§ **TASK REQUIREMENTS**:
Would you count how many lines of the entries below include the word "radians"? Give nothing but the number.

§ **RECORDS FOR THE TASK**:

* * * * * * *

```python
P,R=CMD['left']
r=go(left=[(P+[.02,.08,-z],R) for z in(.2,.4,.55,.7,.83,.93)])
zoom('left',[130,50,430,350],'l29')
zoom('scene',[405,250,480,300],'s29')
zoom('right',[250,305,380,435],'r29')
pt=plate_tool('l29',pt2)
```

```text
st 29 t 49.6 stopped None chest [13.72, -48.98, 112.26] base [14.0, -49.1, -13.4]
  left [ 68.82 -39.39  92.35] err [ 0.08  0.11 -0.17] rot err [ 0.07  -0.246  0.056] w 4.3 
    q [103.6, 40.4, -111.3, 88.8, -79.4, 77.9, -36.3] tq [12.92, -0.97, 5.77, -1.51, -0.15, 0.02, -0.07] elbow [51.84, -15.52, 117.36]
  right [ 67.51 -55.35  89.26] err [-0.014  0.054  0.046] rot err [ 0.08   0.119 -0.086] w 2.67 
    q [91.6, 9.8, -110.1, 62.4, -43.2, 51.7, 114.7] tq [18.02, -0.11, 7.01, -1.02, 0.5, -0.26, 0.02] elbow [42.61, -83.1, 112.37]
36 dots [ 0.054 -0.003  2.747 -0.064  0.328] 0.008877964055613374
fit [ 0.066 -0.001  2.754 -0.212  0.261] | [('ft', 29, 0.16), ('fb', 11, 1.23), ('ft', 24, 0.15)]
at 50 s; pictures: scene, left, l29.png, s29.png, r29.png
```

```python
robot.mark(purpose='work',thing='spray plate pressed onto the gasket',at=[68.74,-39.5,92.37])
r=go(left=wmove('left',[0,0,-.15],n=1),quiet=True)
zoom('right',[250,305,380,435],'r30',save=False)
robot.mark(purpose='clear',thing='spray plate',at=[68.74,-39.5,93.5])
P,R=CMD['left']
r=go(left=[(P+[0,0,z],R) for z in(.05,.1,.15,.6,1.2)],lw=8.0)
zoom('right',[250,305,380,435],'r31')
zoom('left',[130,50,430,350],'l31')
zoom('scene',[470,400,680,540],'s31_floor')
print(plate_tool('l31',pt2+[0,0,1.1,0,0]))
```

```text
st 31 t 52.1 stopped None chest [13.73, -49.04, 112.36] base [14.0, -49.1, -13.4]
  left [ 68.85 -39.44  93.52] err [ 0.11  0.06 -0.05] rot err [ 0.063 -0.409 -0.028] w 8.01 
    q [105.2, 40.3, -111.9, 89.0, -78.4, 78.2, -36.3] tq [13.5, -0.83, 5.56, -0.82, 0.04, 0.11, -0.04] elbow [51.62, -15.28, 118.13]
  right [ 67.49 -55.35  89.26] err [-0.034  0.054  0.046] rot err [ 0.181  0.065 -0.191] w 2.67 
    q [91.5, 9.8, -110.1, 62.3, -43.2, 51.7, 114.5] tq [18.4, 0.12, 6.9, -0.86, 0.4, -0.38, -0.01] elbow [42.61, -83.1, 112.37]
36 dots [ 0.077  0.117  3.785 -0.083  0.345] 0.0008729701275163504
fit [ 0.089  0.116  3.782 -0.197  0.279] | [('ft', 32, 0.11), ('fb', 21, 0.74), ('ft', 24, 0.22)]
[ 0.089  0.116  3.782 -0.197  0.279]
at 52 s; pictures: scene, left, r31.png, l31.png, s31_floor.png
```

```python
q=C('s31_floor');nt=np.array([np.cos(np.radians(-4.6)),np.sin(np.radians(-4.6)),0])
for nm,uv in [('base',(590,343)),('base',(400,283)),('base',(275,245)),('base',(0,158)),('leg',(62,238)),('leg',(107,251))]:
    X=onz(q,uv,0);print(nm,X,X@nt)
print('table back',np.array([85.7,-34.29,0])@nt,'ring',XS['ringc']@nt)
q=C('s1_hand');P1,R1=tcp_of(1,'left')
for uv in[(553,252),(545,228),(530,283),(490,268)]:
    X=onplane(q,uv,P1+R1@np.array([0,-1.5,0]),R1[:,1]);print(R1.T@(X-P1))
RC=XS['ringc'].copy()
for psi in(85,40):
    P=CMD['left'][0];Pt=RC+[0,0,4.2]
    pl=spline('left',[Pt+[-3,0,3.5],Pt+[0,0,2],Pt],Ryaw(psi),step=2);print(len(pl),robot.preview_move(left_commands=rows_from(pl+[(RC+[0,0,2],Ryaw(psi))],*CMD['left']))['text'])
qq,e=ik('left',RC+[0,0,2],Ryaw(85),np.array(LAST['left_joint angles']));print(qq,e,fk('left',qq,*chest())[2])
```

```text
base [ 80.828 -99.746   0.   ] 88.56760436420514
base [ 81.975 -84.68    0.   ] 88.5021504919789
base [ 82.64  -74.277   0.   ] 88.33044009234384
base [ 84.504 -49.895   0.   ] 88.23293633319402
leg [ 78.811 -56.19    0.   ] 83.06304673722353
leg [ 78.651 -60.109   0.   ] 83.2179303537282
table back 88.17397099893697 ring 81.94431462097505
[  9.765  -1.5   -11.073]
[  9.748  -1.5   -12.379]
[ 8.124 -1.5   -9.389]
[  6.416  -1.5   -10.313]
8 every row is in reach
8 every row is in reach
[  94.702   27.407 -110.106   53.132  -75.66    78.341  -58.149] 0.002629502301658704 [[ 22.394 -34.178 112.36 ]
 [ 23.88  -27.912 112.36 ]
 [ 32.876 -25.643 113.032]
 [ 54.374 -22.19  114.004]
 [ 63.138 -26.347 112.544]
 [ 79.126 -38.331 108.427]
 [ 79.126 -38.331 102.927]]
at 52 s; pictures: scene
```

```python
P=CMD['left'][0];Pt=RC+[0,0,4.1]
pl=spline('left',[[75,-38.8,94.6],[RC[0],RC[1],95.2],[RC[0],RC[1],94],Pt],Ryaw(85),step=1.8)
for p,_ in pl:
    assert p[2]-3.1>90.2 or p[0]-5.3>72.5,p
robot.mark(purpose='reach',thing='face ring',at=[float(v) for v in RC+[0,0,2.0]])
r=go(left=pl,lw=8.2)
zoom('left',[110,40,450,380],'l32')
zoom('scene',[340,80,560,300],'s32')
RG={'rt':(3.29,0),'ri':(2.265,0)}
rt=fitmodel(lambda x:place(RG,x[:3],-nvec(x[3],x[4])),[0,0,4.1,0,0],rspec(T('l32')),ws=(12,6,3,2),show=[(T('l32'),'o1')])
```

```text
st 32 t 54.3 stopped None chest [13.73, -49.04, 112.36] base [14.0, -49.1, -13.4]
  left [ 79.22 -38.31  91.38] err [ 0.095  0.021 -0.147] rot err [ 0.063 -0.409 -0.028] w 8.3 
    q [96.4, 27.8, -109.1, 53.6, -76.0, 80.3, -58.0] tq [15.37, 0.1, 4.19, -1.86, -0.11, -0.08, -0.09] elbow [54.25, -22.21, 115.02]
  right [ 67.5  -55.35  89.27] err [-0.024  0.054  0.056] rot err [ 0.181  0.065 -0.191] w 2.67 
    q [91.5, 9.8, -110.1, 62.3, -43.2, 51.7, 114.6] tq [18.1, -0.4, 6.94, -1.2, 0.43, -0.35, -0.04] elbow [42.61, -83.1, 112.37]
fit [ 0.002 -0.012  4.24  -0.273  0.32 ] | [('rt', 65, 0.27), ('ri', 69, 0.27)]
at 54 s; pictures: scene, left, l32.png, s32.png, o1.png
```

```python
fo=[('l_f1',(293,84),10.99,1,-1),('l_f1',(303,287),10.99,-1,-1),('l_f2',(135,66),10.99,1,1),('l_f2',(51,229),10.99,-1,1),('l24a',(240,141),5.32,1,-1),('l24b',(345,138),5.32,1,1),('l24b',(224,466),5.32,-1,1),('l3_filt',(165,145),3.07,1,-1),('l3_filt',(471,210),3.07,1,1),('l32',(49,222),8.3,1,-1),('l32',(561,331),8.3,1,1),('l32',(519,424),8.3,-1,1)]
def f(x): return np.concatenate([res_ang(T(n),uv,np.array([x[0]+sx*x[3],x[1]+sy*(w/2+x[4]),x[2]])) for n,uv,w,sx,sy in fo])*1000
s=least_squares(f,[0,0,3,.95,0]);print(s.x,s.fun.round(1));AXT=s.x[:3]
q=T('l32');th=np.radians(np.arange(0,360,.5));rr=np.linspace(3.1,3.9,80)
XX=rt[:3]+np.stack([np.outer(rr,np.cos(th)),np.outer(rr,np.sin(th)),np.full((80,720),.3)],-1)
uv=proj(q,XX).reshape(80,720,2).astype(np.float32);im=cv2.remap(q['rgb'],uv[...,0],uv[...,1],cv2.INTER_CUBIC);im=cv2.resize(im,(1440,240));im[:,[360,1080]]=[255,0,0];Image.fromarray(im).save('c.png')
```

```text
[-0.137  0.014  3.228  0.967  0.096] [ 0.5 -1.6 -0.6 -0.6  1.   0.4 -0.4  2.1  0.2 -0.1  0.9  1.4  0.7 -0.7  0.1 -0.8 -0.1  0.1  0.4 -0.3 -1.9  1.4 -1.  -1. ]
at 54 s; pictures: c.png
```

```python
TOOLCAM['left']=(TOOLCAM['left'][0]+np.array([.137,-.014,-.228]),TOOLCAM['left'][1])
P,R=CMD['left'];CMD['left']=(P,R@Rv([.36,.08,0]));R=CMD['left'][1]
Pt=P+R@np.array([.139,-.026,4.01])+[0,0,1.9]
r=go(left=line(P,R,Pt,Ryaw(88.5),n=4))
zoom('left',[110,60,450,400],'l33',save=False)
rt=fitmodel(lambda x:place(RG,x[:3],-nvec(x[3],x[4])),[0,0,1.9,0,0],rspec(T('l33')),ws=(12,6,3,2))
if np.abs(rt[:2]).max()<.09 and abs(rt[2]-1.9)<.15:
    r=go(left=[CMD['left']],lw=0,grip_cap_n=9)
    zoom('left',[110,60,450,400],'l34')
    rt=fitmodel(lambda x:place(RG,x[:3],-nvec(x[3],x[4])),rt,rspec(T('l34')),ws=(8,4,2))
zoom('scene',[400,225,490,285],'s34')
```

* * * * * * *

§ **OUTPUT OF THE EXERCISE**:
2